Se olharmos ao nosso redor, as unidades industriais privadas têm apresentado bons resultados anuais, sem o mesmo nível de apoio financeiro público (comunitário e regional) que tem sido dirigido ao setor cooperativo. Ora, esta constatação impõe a conclusão de que uma mudança tem de ocorrer para uma melhor capacidade de gestão, que já tivemos.

Que medidas gostaria de ver implementadas pelo governo regional nos próximos 4 anos?

Temos tido na Secretaria Regional da Agricultura, ao longo dos anos, um bom e diligente ator na definição das medidas de política que toma em articulação com organizações e dirigentes dos agricultores. Nunca sentimos falta de solidariedade por parte dos sucessivos titulares da nossa secretaria que, se mais não fizeram ou fazem, tal se deve ao facto de não existirem tantos recursos como todos gostaríamos.

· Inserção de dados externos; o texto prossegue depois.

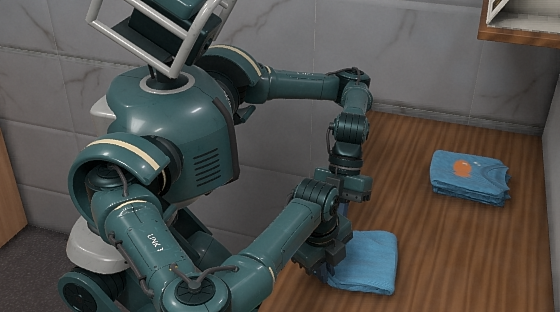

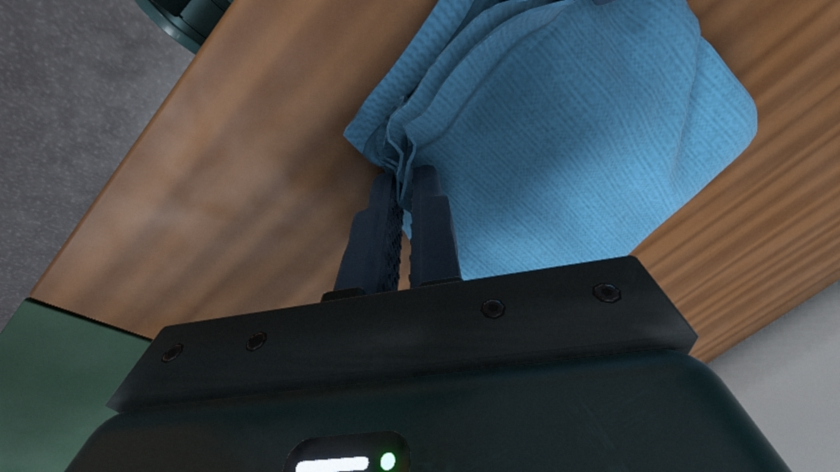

As medidas que hoje são necessárias já não se prendem com a dimensão das explorações, nem com a sua dispersão parcelar. Na estrutura fundiária deram-se passos importantes e devem manter-se e, se possível, também se devem melhorar todas as medidas que, no seu conjunto, reduziram o capital de queixa.

Hoje importa refletir em questões como: - o arrendamento rural, nele se devendo compreender novos modelos de exploração de terra alheia; - o crescimento dos perímetros de reserva agrícola, para continuar a investir em infraestruturas que trazem benefício aos produtores; - as medidas adequadas à promoção e valorização do que produzimos e comercializamos; - a identificação de ineficiências; a desburocratização de processos e redução de carga administrativa; - a regulação do trabalho agrícola; - a capacitação científica e de investigação das unidades agroindustriais; - a investigação e experimentação de novos produtos, entre outras.

Transversalmente a todo o setor devíamos refletir muito e começar a desenhar as medidas para a transição ambiental da nossa agricultura. A agenda ambiental será determinante no futuro próximo da nossa agricultura e vai requerer muitos recursos e grande determinação.

"A GESTÃO DAS NOSSAS ORGANIZAÇÕES, AS QUE TRANSFORMAM O LEITE E QUE COMERCIALIZAM OS NOSSOS PRODUTOS LÁCTEOS, MOSTRA-SE INCAPAZ DE VALORIZAR O SETOR E, COMO SE PERCEBE, DISSO SE APROVEITAM OS AGENTES PRIVADOS."